Please know that I’m not saying that for dramatic effect – it was a traumatic event that could have been the end of our life as we know it. I can’t share details and I apologize for being vague, but I can say that the residue of that particular incident will remain for some time. I’ve dealt with a lot of adversity in my life, and I’m thankful for that because I’ve learned my strength. Everyone gets knocked down at some point–life is a series of peaks and valleys. It’s when you’re down that you find out what you’re truly made of. Who are you when things are at their worst? My husband sweetly reminded me that “pressure makes diamonds”, and I had an epiphany–we’re already diamonds, and we shine brightest in the dark. I/we got up…we’re standing, TOGETHER, and that’s what matters. We’re digging deep, with the intention of getting to (and repairing) the core of the issue, so that when we get to the hill (and we will), we’re ready for it. Some diamonds only surface after a volcanic eruption…and I’m a fucking diamond. So are you. The only way out is through…keep pushing.
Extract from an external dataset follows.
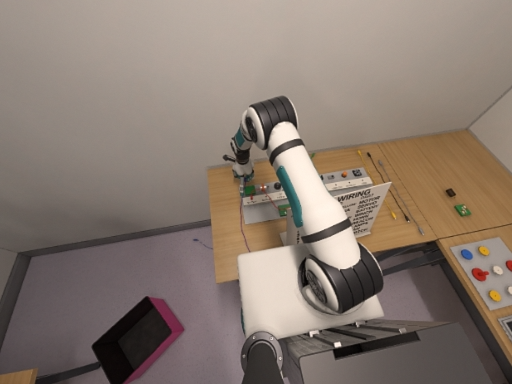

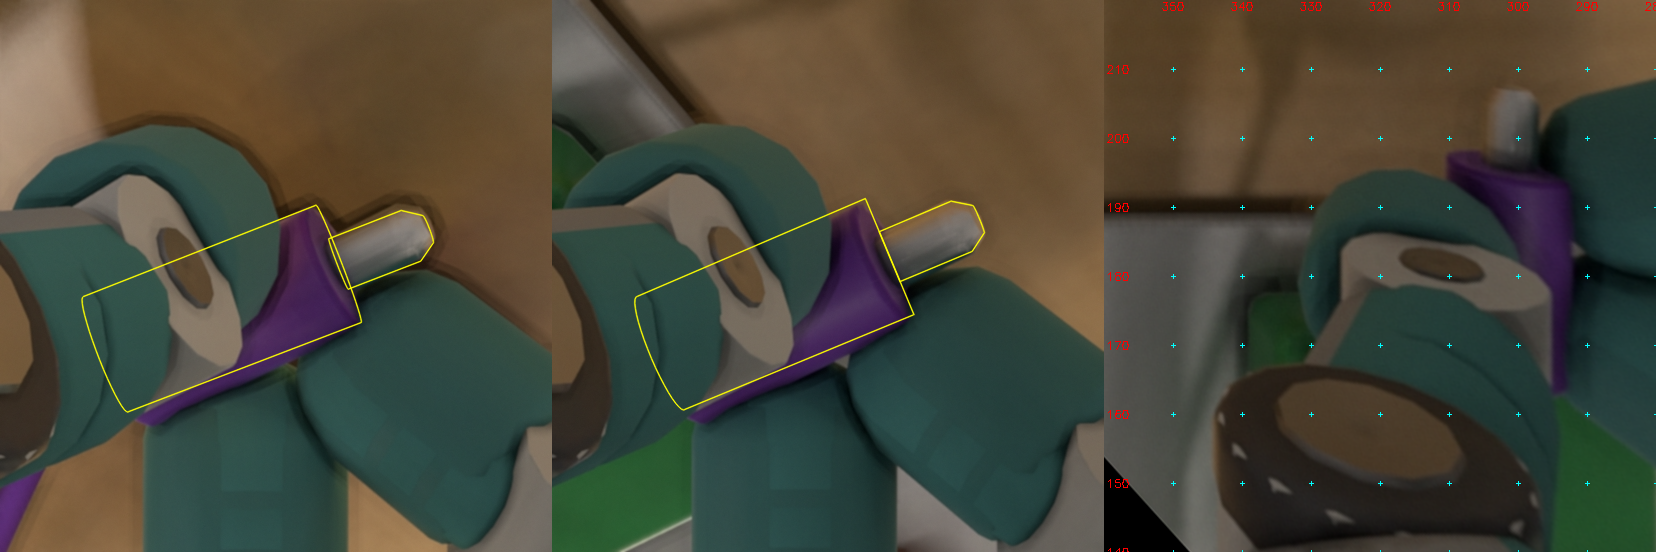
(insert strong, “don’t mess with me” inspirational end music here)

Notes

  1. Aw Suzi, so well said. Keep shining bright like the diamond you are! I saw a quote about this- the strength of diamonds- just today. And, I was thinking about you pretty intensely today, remembering our good times and wondering how you are doing, so I know I was meant to read this right now. I also feel like lately I’m really trying to roll with the punches, but just keep getting punched. I guess I’m a diamond in the making too. You are leading a beautiful life; I’m so sorry it’s hard right now..Love you and hope there are miracles right around the corner! ✨💛✨

    • thank you so much Gina, and I’m sorry you’re getting knocked down too…at least we know we’re not alone. there is so much to be thankful for, and beauty in our lives…and while that’s where I try to focus, it’s also okay (and healthy) to give ourselves permission to feel the sadness and frustration too. sending love back and hoping there are hills ahead for us both! xo

  2. Beautifully written Susan, and I’m so sorry you and your family are going through a difficult chapter…I can relate! Sometimes it feels as if it will never end, but then suddenly the sun comes out. Thinking of you all and hoping the sun shines on you soon.

    • absolutely, at times it feels suffocating – but I know at some point we’ll be able to breathe easier. thank you for the love + support Anne!